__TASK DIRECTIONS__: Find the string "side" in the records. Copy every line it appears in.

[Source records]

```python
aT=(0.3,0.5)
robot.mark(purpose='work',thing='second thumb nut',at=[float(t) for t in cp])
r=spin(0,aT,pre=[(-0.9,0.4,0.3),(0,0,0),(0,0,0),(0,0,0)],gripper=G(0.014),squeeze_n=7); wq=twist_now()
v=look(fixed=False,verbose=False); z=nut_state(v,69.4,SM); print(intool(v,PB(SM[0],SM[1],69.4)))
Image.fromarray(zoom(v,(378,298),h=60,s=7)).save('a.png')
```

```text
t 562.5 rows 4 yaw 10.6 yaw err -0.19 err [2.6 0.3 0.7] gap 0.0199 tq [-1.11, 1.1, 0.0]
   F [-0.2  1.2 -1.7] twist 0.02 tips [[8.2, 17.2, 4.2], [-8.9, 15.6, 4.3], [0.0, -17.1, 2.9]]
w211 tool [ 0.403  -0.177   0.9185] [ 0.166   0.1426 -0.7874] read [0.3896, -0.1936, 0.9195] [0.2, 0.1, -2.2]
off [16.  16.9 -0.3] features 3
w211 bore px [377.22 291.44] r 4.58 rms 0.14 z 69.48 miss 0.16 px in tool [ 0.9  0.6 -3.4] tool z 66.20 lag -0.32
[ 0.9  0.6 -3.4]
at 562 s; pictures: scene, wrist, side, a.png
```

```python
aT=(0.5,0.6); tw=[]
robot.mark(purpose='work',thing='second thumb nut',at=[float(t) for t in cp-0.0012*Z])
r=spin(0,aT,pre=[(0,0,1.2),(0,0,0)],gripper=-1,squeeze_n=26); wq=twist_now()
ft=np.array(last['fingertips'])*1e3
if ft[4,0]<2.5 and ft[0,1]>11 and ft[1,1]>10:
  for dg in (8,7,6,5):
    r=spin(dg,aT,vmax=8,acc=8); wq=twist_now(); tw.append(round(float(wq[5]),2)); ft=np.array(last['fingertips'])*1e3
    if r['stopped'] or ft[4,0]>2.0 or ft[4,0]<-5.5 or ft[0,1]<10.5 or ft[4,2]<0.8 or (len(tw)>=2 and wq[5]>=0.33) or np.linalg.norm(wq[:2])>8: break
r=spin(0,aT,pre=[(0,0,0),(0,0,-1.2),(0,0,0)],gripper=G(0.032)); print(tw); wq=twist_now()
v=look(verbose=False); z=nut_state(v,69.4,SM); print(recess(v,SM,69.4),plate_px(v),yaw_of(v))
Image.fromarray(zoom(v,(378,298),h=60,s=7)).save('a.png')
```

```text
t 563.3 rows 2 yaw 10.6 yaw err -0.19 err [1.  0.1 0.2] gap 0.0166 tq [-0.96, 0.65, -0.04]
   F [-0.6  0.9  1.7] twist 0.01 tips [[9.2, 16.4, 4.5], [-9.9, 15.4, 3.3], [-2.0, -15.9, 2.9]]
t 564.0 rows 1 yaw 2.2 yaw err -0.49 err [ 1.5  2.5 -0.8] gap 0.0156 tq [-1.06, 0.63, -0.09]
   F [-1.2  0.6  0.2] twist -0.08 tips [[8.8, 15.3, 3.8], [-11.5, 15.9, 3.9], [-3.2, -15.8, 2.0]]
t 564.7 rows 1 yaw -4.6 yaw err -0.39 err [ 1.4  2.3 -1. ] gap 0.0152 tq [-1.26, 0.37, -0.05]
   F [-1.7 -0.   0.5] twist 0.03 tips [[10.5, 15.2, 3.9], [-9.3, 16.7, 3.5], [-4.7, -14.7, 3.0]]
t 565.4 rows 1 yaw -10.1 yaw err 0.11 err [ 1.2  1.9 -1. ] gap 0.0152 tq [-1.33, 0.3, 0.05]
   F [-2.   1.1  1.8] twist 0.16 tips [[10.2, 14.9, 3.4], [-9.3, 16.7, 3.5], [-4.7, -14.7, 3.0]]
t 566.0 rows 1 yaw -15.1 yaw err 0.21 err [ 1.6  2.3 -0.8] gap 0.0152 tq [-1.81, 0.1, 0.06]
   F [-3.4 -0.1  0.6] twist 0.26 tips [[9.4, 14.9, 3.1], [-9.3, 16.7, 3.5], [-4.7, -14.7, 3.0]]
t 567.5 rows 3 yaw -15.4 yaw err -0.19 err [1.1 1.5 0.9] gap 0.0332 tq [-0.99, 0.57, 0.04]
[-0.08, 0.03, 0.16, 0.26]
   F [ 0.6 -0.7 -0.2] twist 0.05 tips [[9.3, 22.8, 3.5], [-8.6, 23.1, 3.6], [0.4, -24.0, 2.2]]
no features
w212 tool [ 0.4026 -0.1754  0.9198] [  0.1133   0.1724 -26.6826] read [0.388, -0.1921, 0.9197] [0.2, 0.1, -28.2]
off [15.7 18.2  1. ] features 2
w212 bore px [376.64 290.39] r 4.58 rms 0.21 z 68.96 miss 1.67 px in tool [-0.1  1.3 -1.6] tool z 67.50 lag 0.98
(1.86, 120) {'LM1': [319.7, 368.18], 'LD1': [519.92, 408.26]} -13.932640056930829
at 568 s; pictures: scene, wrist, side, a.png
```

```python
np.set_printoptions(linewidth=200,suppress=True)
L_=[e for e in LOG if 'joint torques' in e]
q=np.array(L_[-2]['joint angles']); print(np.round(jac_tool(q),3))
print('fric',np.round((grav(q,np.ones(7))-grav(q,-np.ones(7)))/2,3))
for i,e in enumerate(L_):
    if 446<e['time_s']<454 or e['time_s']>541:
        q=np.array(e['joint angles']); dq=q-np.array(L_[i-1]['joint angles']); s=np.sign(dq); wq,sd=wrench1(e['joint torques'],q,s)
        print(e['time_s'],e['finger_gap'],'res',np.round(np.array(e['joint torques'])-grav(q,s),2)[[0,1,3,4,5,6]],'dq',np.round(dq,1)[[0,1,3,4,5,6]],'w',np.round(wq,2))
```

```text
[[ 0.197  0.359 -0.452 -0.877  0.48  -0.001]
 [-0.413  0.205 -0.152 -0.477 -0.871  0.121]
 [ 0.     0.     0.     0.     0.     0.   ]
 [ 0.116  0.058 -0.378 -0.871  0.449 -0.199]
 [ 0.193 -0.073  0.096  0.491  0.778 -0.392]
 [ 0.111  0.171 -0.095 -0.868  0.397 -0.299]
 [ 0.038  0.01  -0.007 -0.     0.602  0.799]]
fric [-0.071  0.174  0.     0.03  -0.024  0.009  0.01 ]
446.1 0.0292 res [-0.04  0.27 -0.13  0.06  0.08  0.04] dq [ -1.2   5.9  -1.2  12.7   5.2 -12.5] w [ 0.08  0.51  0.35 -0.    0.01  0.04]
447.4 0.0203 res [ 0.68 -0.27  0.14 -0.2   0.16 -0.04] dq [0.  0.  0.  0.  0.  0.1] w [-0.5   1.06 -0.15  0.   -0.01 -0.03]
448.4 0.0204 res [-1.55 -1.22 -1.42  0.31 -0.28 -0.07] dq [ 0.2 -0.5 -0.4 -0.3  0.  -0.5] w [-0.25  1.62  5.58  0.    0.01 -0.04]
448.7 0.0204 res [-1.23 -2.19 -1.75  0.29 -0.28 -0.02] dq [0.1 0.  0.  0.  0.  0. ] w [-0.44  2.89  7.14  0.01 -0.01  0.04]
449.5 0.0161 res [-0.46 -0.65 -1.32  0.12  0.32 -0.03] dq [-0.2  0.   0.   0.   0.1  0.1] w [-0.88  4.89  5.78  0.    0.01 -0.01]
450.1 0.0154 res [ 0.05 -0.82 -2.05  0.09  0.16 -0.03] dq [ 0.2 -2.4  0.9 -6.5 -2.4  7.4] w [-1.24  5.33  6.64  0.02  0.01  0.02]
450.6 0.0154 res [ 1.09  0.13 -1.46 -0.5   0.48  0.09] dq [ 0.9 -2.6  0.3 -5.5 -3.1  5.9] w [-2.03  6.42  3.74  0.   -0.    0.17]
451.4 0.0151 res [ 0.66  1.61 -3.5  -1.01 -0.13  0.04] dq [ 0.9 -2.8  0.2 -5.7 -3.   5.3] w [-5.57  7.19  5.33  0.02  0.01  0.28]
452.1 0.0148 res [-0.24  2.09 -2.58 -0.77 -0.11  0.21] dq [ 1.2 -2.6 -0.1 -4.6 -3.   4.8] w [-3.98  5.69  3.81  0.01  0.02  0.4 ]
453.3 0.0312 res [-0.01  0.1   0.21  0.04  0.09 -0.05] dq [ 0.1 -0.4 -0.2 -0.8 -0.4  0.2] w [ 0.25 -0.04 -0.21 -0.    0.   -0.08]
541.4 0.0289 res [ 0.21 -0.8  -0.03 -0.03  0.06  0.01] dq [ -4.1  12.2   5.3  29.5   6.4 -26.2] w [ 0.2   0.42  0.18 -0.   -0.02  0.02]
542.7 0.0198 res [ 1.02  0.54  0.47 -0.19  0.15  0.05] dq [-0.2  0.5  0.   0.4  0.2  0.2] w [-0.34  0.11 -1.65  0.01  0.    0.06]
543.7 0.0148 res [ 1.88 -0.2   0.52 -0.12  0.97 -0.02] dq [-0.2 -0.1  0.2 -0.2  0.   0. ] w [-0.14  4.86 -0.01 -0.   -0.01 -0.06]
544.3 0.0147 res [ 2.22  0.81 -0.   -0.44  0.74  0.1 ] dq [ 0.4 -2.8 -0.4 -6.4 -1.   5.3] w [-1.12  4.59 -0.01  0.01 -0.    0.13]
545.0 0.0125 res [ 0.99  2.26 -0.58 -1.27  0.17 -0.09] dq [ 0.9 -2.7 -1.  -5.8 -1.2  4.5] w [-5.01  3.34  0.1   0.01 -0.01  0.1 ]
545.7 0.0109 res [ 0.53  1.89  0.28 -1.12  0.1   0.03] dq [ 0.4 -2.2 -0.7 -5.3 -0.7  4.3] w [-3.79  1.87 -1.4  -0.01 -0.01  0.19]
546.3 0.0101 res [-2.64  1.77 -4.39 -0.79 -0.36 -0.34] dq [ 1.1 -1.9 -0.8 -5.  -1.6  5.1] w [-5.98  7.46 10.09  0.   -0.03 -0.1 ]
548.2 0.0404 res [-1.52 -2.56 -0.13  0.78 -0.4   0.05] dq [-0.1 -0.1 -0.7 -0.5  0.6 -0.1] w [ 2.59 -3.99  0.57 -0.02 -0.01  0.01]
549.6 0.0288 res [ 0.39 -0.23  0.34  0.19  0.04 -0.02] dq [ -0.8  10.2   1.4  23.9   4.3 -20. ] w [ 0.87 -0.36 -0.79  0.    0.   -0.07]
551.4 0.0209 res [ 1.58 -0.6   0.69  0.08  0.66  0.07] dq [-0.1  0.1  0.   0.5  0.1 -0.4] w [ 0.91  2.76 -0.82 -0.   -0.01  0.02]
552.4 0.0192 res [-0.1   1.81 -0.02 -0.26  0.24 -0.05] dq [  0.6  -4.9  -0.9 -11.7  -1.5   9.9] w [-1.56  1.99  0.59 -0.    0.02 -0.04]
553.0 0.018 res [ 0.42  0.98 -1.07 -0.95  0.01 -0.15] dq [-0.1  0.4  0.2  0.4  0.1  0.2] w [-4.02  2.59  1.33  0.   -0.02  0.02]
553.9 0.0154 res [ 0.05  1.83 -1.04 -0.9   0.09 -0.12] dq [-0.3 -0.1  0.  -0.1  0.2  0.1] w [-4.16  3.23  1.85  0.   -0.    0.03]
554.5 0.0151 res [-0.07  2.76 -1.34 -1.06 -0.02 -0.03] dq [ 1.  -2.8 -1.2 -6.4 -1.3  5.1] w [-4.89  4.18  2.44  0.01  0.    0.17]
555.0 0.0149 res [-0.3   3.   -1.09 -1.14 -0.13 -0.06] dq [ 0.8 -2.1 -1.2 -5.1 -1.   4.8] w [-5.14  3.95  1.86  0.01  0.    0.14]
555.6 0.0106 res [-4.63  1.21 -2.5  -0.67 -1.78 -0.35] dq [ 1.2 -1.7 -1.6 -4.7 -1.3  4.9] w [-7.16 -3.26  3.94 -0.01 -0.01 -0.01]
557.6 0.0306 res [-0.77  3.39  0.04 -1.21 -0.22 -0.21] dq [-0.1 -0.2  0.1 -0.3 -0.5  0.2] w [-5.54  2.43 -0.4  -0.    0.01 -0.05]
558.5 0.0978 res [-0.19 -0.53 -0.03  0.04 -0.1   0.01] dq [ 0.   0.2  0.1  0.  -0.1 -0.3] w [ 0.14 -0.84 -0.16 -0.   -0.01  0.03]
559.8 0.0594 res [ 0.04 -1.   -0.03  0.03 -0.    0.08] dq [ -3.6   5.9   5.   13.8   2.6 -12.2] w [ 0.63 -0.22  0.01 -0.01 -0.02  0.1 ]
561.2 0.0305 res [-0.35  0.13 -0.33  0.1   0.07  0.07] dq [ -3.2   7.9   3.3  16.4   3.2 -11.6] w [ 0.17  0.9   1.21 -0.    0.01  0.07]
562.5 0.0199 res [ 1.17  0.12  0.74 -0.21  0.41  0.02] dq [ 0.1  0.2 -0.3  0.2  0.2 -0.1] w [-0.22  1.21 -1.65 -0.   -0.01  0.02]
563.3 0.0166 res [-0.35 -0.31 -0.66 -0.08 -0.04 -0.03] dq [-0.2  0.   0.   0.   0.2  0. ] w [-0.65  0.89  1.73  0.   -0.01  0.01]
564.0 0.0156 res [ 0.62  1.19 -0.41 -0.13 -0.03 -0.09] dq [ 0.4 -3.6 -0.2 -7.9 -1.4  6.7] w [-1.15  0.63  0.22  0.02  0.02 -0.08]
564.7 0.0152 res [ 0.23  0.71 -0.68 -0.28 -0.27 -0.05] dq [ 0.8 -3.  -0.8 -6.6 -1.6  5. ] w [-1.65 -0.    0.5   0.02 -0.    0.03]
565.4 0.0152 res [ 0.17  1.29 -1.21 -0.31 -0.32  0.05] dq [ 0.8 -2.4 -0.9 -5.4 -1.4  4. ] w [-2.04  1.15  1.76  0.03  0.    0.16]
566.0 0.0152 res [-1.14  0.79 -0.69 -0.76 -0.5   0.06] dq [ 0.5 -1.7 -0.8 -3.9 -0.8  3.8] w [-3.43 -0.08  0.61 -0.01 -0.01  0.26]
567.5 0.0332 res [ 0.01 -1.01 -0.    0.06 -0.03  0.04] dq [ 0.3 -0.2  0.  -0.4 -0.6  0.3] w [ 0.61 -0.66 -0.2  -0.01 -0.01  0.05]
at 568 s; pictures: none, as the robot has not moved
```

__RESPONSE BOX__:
at 562 s; pictures: scene, wrist, side, a.png
at 568 s; pictures: scene, wrist, side, a.png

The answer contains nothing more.